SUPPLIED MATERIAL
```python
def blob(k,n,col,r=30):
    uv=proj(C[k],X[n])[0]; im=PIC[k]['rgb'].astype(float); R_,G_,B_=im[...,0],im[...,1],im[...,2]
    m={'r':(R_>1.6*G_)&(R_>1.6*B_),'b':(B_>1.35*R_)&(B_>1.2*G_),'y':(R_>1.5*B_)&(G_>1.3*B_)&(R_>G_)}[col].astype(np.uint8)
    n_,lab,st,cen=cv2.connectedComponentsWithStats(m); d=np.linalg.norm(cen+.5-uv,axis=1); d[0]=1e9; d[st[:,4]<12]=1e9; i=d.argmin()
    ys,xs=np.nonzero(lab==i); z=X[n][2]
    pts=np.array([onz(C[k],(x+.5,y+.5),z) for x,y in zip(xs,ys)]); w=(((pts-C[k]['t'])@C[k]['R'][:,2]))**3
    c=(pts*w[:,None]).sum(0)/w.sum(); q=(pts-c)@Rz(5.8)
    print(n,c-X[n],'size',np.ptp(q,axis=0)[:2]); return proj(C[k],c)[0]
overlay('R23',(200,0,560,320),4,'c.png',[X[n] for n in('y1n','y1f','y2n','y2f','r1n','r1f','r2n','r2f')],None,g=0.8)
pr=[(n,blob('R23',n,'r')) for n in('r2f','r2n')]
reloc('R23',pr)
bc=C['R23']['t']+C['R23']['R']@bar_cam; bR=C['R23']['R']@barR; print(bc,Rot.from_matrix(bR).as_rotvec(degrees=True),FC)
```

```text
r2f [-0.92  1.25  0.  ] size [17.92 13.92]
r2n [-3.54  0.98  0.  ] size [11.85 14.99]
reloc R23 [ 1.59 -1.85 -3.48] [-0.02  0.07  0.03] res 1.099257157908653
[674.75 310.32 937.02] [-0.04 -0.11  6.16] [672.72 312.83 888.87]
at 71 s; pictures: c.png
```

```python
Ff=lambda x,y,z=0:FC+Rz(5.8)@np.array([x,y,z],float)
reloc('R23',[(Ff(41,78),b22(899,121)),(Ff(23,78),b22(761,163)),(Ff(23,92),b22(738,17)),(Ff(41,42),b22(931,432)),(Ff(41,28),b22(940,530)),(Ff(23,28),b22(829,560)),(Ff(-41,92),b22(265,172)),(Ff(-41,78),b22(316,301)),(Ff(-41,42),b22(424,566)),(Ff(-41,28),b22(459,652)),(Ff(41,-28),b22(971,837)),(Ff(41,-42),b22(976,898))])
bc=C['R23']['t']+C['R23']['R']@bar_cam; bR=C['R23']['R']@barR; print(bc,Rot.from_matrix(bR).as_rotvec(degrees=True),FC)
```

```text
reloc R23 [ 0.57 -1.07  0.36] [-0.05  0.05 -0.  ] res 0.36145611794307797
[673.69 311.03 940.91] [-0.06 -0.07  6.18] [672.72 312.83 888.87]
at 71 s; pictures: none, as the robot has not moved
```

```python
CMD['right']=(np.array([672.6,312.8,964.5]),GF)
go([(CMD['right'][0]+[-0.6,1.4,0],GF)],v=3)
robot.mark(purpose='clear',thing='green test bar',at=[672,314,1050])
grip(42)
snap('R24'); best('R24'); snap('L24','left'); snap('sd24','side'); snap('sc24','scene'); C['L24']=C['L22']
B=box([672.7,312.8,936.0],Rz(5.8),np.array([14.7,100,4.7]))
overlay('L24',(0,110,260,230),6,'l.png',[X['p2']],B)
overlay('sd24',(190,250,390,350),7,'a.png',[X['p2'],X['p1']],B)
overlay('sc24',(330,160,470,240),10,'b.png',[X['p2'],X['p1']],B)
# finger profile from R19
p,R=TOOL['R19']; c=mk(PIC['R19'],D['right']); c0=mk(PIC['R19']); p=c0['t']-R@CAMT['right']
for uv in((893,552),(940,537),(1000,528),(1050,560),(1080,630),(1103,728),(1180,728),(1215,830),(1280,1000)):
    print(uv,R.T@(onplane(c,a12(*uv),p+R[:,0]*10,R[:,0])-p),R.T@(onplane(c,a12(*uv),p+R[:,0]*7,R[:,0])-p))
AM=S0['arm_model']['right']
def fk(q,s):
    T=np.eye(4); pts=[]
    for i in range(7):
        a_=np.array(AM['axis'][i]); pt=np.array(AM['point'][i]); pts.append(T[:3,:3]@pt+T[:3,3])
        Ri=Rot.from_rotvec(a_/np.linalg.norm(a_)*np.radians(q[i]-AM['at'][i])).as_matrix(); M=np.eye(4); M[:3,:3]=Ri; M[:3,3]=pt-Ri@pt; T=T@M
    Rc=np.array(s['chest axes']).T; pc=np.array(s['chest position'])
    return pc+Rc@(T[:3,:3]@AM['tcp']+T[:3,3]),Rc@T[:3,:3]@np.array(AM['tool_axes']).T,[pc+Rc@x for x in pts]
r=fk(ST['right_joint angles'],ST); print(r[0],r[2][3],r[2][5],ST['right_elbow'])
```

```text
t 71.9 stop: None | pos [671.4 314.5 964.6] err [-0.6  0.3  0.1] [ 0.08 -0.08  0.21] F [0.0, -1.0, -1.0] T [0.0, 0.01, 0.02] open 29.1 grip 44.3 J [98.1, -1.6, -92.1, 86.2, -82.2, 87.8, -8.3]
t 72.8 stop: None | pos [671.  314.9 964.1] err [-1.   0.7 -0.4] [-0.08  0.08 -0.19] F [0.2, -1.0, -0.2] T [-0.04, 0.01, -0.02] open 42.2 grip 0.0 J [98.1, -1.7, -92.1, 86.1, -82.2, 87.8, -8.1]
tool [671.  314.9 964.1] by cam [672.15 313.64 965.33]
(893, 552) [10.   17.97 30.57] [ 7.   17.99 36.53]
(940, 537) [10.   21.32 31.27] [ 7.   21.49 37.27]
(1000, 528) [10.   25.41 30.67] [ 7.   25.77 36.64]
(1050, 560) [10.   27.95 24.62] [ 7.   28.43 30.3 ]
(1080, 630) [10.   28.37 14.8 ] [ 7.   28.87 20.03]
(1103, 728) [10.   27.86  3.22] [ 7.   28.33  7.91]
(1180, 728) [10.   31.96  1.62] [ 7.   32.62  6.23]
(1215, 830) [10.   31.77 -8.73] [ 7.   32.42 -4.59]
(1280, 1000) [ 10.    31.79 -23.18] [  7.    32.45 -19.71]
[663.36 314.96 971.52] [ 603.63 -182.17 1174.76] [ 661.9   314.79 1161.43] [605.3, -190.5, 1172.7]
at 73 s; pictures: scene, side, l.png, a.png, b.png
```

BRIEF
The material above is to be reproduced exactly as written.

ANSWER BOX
```python
def blob(k,n,col,r=30):
    uv=proj(C[k],X[n])[0]; im=PIC[k]['rgb'].astype(float); R_,G_,B_=im[...,0],im[...,1],im[...,2]
    m={'r':(R_>1.6*G_)&(R_>1.6*B_),'b':(B_>1.35*R_)&(B_>1.2*G_),'y':(R_>1.5*B_)&(G_>1.3*B_)&(R_>G_)}[col].astype(np.uint8)
    n_,lab,st,cen=cv2.connectedComponentsWithStats(m); d=np.linalg.norm(cen+.5-uv,axis=1); d[0]=1e9; d[st[:,4]<12]=1e9; i=d.argmin()
    ys,xs=np.nonzero(lab==i); z=X[n][2]
    pts=np.array([onz(C[k],(x+.5,y+.5),z) for x,y in zip(xs,ys)]); w=(((pts-C[k]['t'])@C[k]['R'][:,2]))**3
    c=(pts*w[:,None]).sum(0)/w.sum(); q=(pts-c)@Rz(5.8)
    print(n,c-X[n],'size',np.ptp(q,axis=0)[:2]); return proj(C[k],c)[0]
overlay('R23',(200,0,560,320),4,'c.png',[X[n] for n in('y1n','y1f','y2n','y2f','r1n','r1f','r2n','r2f')],None,g=0.8)
pr=[(n,blob('R23',n,'r')) for n in('r2f','r2n')]
reloc('R23',pr)
bc=C['R23']['t']+C['R23']['R']@bar_cam; bR=C['R23']['R']@barR; print(bc,Rot.from_matrix(bR).as_rotvec(degrees=True),FC)
```

```text
r2f [-0.92  1.25  0.  ] size [17.92 13.92]
r2n [-3.54  0.98  0.  ] size [11.85 14.99]
reloc R23 [ 1.59 -1.85 -3.48] [-0.02  0.07  0.03] res 1.099257157908653
[674.75 310.32 937.02] [-0.04 -0.11  6.16] [672.72 312.83 888.87]
at 71 s; pictures: c.png
```

```python
Ff=lambda x,y,z=0:FC+Rz(5.8)@np.array([x,y,z],float)
reloc('R23',[(Ff(41,78),b22(899,121)),(Ff(23,78),b22(761,163)),(Ff(23,92),b22(738,17)),(Ff(41,42),b22(931,432)),(Ff(41,28),b22(940,530)),(Ff(23,28),b22(829,560)),(Ff(-41,92),b22(265,172)),(Ff(-41,78),b22(316,301)),(Ff(-41,42),b22(424,566)),(Ff(-41,28),b22(459,652)),(Ff(41,-28),b22(971,837)),(Ff(41,-42),b22(976,898))])
bc=C['R23']['t']+C['R23']['R']@bar_cam; bR=C['R23']['R']@barR; print(bc,Rot.from_matrix(bR).as_rotvec(degrees=True),FC)
```

```text
reloc R23 [ 0.57 -1.07  0.36] [-0.05  0.05 -0.  ] res 0.36145611794307797
[673.69 311.03 940.91] [-0.06 -0.07  6.18] [672.72 312.83 888.87]
at 71 s; pictures: none, as the robot has not moved
```

```python
CMD['right']=(np.array([672.6,312.8,964.5]),GF)
go([(CMD['right'][0]+[-0.6,1.4,0],GF)],v=3)
robot.mark(purpose='clear',thing='green test bar',at=[672,314,1050])
grip(42)
snap('R24'); best('R24'); snap('L24','left'); snap('sd24','side'); snap('sc24','scene'); C['L24']=C['L22']
B=box([672.7,312.8,936.0],Rz(5.8),np.array([14.7,100,4.7]))
overlay('L24',(0,110,260,230),6,'l.png',[X['p2']],B)
overlay('sd24',(190,250,390,350),7,'a.png',[X['p2'],X['p1']],B)
overlay('sc24',(330,160,470,240),10,'b.png',[X['p2'],X['p1']],B)
# finger profile from R19
p,R=TOOL['R19']; c=mk(PIC['R19'],D['right']); c0=mk(PIC['R19']); p=c0['t']-R@CAMT['right']
for uv in((893,552),(940,537),(1000,528),(1050,560),(1080,630),(1103,728),(1180,728),(1215,830),(1280,1000)):
    print(uv,R.T@(onplane(c,a12(*uv),p+R[:,0]*10,R[:,0])-p),R.T@(onplane(c,a12(*uv),p+R[:,0]*7,R[:,0])-p))
AM=S0['arm_model']['right']
def fk(q,s):
    T=np.eye(4); pts=[]
    for i in range(7):
        a_=np.array(AM['axis'][i]); pt=np.array(AM['point'][i]); pts.append(T[:3,:3]@pt+T[:3,3])
        Ri=Rot.from_rotvec(a_/np.linalg.norm(a_)*np.radians(q[i]-AM['at'][i])).as_matrix(); M=np.eye(4); M[:3,:3]=Ri; M[:3,3]=pt-Ri@pt; T=T@M
    Rc=np.array(s['chest axes']).T; pc=np.array(s['chest position'])
    return pc+Rc@(T[:3,:3]@AM['tcp']+T[:3,3]),Rc@T[:3,:3]@np.array(AM['tool_axes']).T,[pc+Rc@x for x in pts]
r=fk(ST['right_joint angles'],ST); print(r[0],r[2][3],r[2][5],ST['right_elbow'])
```

```text
t 71.9 stop: None | pos [671.4 314.5 964.6] err [-0.6  0.3  0.1] [ 0.08 -0.08  0.21] F [0.0, -1.0, -1.0] T [0.0, 0.01, 0.02] open 29.1 grip 44.3 J [98.1, -1.6, -92.1, 86.2, -82.2, 87.8, -8.3]
t 72.8 stop: None | pos [671.  314.9 964.1] err [-1.   0.7 -0.4] [-0.08  0.08 -0.19] F [0.2, -1.0, -0.2] T [-0.04, 0.01, -0.02] open 42.2 grip 0.0 J [98.1, -1.7, -92.1, 86.1, -82.2, 87.8, -8.1]
tool [671.  314.9 964.1] by cam [672.15 313.64 965.33]
(893, 552) [10.   17.97 30.57] [ 7.   17.99 36.53]
(940, 537) [10.   21.32 31.27] [ 7.   21.49 37.27]
(1000, 528) [10.   25.41 30.67] [ 7.   25.77 36.64]
(1050, 560) [10.   27.95 24.62] [ 7.   28.43 30.3 ]
(1080, 630) [10.   28.37 14.8 ] [ 7.   28.87 20.03]
(1103, 728) [10.   27.86  3.22] [ 7.   28.33  7.91]
(1180, 728) [10.   31.96  1.62] [ 7.   32.62  6.23]
(1215, 830) [10.   31.77 -8.73] [ 7.   32.42 -4.59]
(1280, 1000) [ 10.    31.79 -23.18] [  7.    32.45 -19.71]
[663.36 314.96 971.52] [ 603.63 -182.17 1174.76] [ 661.9   314.79 1161.43] [605.3, -190.5, 1172.7]
at 73 s; pictures: scene, side, l.png, a.png, b.png
```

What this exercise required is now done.